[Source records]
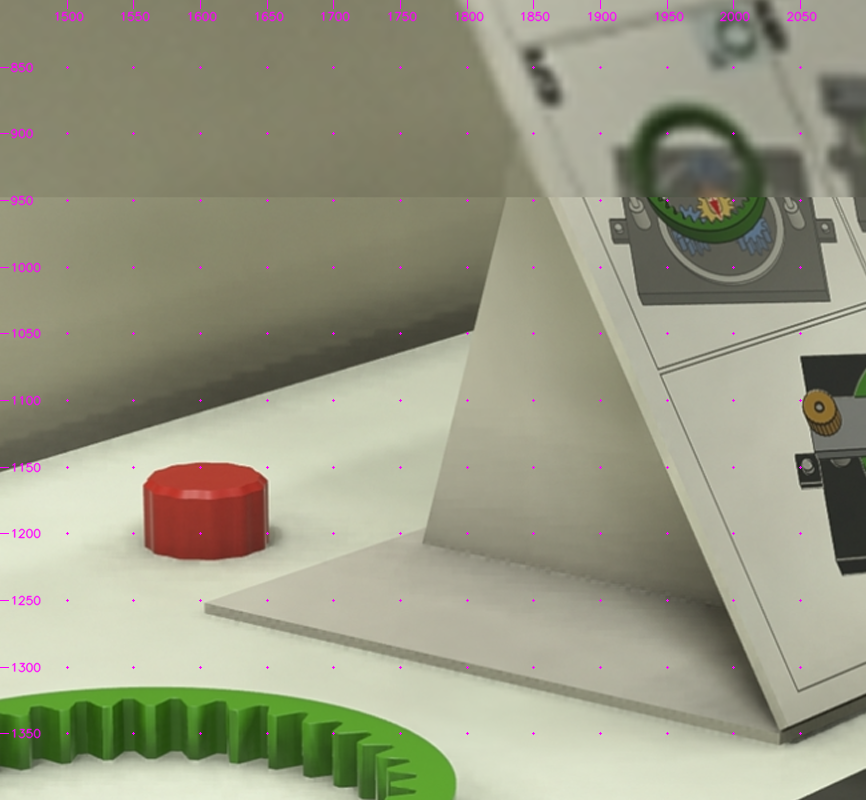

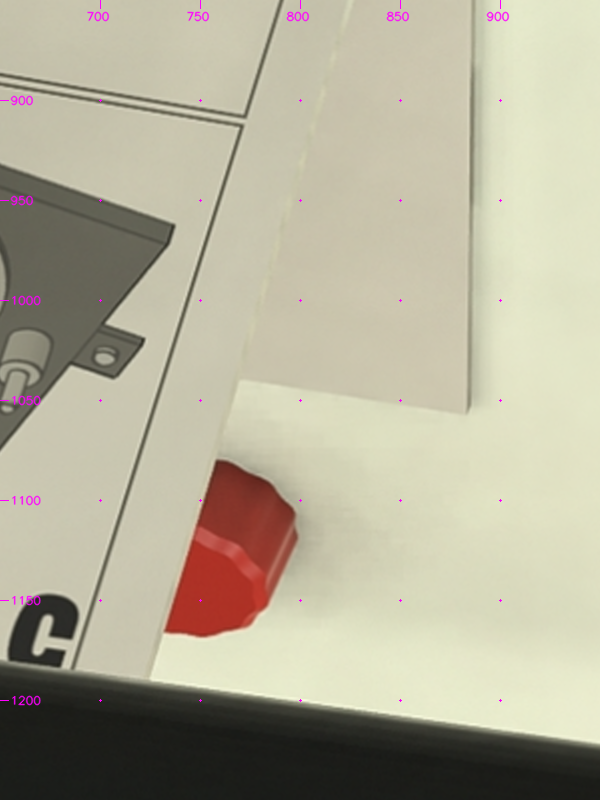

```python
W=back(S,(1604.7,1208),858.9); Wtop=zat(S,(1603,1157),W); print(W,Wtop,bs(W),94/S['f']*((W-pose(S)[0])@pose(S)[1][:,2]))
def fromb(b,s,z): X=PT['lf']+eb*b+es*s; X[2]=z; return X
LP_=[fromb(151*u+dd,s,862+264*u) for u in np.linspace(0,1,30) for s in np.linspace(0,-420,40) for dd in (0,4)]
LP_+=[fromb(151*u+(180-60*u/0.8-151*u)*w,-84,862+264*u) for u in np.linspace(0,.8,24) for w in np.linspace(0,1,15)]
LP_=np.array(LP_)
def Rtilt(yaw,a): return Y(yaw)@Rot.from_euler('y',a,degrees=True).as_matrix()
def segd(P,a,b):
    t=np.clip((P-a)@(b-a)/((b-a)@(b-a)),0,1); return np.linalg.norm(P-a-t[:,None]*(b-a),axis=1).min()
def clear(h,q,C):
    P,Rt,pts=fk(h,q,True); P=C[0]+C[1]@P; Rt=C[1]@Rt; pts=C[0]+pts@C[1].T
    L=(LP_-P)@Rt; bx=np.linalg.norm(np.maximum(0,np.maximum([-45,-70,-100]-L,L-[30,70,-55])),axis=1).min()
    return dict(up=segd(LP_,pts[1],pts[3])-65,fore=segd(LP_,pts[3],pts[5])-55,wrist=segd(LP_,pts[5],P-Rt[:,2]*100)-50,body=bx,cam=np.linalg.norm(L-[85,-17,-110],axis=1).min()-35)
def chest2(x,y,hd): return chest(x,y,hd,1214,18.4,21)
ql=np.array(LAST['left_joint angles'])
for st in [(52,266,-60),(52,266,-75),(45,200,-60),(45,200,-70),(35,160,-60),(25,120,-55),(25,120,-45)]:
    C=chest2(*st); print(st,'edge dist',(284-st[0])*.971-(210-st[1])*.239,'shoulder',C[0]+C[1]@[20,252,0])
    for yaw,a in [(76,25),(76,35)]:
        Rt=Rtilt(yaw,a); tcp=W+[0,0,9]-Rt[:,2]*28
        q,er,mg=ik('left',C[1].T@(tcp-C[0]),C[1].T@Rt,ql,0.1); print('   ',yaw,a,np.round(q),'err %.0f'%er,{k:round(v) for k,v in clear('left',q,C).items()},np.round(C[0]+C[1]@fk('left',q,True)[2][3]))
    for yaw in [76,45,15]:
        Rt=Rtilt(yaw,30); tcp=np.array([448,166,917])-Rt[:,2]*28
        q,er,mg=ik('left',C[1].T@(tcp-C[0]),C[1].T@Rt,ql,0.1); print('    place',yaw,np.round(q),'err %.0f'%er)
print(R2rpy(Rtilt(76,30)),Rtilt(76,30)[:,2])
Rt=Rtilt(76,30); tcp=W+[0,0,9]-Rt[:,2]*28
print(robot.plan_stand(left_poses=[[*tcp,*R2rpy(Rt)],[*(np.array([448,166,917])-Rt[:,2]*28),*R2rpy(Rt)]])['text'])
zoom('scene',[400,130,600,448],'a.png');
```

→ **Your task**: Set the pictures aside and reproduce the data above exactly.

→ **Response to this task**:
```python
W=back(S,(1604.7,1208),858.9); Wtop=zat(S,(1603,1157),W); print(W,Wtop,bs(W),94/S['f']*((W-pose(S)[0])@pose(S)[1][:,2]))
def fromb(b,s,z): X=PT['lf']+eb*b+es*s; X[2]=z; return X
LP_=[fromb(151*u+dd,s,862+264*u) for u in np.linspace(0,1,30) for s in np.linspace(0,-420,40) for dd in (0,4)]
LP_+=[fromb(151*u+(180-60*u/0.8-151*u)*w,-84,862+264*u) for u in np.linspace(0,.8,24) for w in np.linspace(0,1,15)]
LP_=np.array(LP_)
def Rtilt(yaw,a): return Y(yaw)@Rot.from_euler('y',a,degrees=True).as_matrix()
def segd(P,a,b):
    t=np.clip((P-a)@(b-a)/((b-a)@(b-a)),0,1); return np.linalg.norm(P-a-t[:,None]*(b-a),axis=1).min()
def clear(h,q,C):
    P,Rt,pts=fk(h,q,True); P=C[0]+C[1]@P; Rt=C[1]@Rt; pts=C[0]+pts@C[1].T
    L=(LP_-P)@Rt; bx=np.linalg.norm(np.maximum(0,np.maximum([-45,-70,-100]-L,L-[30,70,-55])),axis=1).min()
    return dict(up=segd(LP_,pts[1],pts[3])-65,fore=segd(LP_,pts[3],pts[5])-55,wrist=segd(LP_,pts[5],P-Rt[:,2]*100)-50,body=bx,cam=np.linalg.norm(L-[85,-17,-110],axis=1).min()-35)
def chest2(x,y,hd): return chest(x,y,hd,1214,18.4,21)
ql=np.array(LAST['left_joint angles'])
for st in [(52,266,-60),(52,266,-75),(45,200,-60),(45,200,-70),(35,160,-60),(25,120,-55),(25,120,-45)]:
    C=chest2(*st); print(st,'edge dist',(284-st[0])*.971-(210-st[1])*.239,'shoulder',C[0]+C[1]@[20,252,0])
    for yaw,a in [(76,25),(76,35)]:
        Rt=Rtilt(yaw,a); tcp=W+[0,0,9]-Rt[:,2]*28
        q,er,mg=ik('left',C[1].T@(tcp-C[0]),C[1].T@Rt,ql,0.1); print('   ',yaw,a,np.round(q),'err %.0f'%er,{k:round(v) for k,v in clear('left',q,C).items()},np.round(C[0]+C[1]@fk('left',q,True)[2][3]))
    for yaw in [76,45,15]:
        Rt=Rtilt(yaw,30); tcp=np.array([448,166,917])-Rt[:,2]*28
        q,er,mg=ik('left',C[1].T@(tcp-C[0]),C[1].T@Rt,ql,0.1); print('    place',yaw,np.round(q),'err %.0f'%er)
print(R2rpy(Rtilt(76,30)),Rtilt(76,30)[:,2])
Rt=Rtilt(76,30); tcp=W+[0,0,9]-Rt[:,2]*28
print(robot.plan_stand(left_poses=[[*tcp,*R2rpy(Rt)],[*(np.array([448,166,917])-Rt[:,2]*28),*R2rpy(Rt)]])['text'])
zoom('scene',[400,130,600,448],'a.png');
```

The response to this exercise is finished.